Data-Driven Funding Fuels Restaurant Growth and Fills Tables

For restaurants, there’s a funding gap, a chasm between gaining access to the capital they need to thrive and grow and the traditional channels offering that capital.

Mitchell Hipp, divisional vice president at Rewards Network, told PYMNTS the gap can present itself as the pain points of setting up operations and progressing to become mainstays of the local economy.

His insight comes from personal experience. He recounted how he put himself through college by working in the industry. He started as a dishwasher and eventually became an owner-operator.

“I quickly learned the challenges that restaurant owners face,” he said.

Among the biggest challenges confronting restaurants is having the money to keep the lights on, the equipment running and the marketing in place.

“Between the Small Business Administration and banks, not a lot of them want to talk to you,” he said.

In their eyes, restaurants are a risky proposition when it comes to lending.

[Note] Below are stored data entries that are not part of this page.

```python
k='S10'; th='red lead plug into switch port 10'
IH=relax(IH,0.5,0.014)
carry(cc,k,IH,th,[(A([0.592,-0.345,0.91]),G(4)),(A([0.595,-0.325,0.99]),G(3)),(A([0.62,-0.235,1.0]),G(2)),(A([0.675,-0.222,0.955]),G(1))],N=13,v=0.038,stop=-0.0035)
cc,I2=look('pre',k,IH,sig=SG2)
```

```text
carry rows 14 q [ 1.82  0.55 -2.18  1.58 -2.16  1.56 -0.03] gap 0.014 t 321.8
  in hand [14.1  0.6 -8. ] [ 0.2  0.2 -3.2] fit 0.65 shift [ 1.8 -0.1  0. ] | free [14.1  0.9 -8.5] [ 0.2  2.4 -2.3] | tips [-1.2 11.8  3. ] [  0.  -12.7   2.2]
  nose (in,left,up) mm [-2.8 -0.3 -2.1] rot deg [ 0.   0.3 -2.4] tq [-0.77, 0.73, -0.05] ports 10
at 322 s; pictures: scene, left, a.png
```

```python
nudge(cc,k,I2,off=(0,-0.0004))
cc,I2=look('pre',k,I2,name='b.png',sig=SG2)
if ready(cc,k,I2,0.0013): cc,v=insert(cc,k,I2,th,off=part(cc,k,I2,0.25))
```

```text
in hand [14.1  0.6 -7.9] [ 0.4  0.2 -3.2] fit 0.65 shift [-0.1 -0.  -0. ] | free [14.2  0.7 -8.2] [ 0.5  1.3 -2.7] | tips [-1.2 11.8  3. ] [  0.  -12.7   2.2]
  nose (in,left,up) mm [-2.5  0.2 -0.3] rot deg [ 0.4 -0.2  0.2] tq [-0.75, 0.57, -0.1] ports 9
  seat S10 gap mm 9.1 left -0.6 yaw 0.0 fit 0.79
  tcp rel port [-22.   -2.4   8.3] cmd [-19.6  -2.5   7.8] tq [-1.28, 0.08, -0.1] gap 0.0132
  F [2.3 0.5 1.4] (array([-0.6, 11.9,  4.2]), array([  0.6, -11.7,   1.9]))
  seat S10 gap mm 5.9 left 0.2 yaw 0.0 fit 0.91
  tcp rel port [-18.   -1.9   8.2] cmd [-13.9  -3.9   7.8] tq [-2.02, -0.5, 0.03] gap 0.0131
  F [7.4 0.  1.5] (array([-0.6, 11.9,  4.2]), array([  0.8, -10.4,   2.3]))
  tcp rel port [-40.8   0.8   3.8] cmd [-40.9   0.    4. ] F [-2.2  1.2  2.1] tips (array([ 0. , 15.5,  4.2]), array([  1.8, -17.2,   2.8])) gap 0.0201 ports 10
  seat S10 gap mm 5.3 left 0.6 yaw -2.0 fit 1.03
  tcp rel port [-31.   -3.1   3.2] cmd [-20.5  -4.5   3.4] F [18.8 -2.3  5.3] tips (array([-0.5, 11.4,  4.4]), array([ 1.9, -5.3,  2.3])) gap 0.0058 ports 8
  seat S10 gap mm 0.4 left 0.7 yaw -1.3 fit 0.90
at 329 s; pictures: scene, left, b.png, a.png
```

The failure rate as an industry is high, as is the amount of money needed to rent a space, buy equipment, stock inventory and keep staff on hand, with no guarantee of success. In the meantime, banks require a personal guarantee from the business owner that can be onerous if the business hits turbulence.

“Most restaurants are undercapitalized to begin with, and it’s the No. 1 business that fails in the U.S.,” he said.

Most small- to medium-sized eateries only have enough funding to stay open for about six months. Ideally, they should have enough capital to keep going for a few years.

As Hipp said, “Six months goes by quickly when you open up a smaller restaurant. Unless people are flocking through the doors, it almost immediately becomes a situation where [owners] are chasing their tails from day one.”

Filling the Gap

Through its platform model, Rewards Network seeks to fill the gap left by others and offer quick access to capital to restaurants using its platform, where diners earn points or cash back that can be redeemed across several loyalty programs.

The “flexible funding” option is unique because restaurants using Rewards Network’s Dining Credits program only pay when members spend at the restaurant itself, Hipp said. Through its data-driven model, Rewards Network examines customer volume for a given restaurant and extends capital up front based on that analysis. In essence, the company buys future diners’ spending that’s driven by the platform and the loyalty program itself, all as a way to help fill empty tables and see restaurants succeed.

“We provide the marketing that helps these restaurants grow and the capital to expand in a difficult macroeconomic climate,” he said. “… Everyone in the restaurant business that we work with is looking to grow their revenues.”

Again, speaking from experience, Hipp said in his own restaurant-running days, he was a client of Rewards Network and used the flexible funding option “to get me through slow times.”

The highest cost to a restaurant comes in the form of empty tables, he said. The outfit with 50 tables that only fills half will still have to pay fixed costs (utilities, rent, etc.) even though revenues are pressured.

“Our job is to tap into the member base of the 37 iconic partners that we work with, from the airlines and hotels to the FIs and telecom providers, and get those members of their dining programs to come in and dine at these restaurants,” he said.

The platform’s algorithms determine how many members are within the certain marketplace or region that the client restaurant serves.

The data analysis calculates a “number we feel comfortable purchasing in advance, and if the restaurant qualifies, we’re able to provide them with a check up front, and that gives that restaurant some working capital,” Hipp said.

The funding comes directly from Rewards Network. The cash advanced is akin to buying future credit card receivables; Rewards Network’s Dining Credits program provides a true pay-for-performance model that restaurants love.

Through the next several months, he illustrated with the Dining Credits program, the diners that are sent through the doors “dine down” the account that has been bought from the restaurant. In the meantime, the eatery uses the fresh capital to embrace capital improvements or open new locations (or keep some money in the bank). The payment period typically extends between six and 12 months.

“We’re the only company out there that provides working capital to restaurants and then sends the customers in to pay for it,” he said.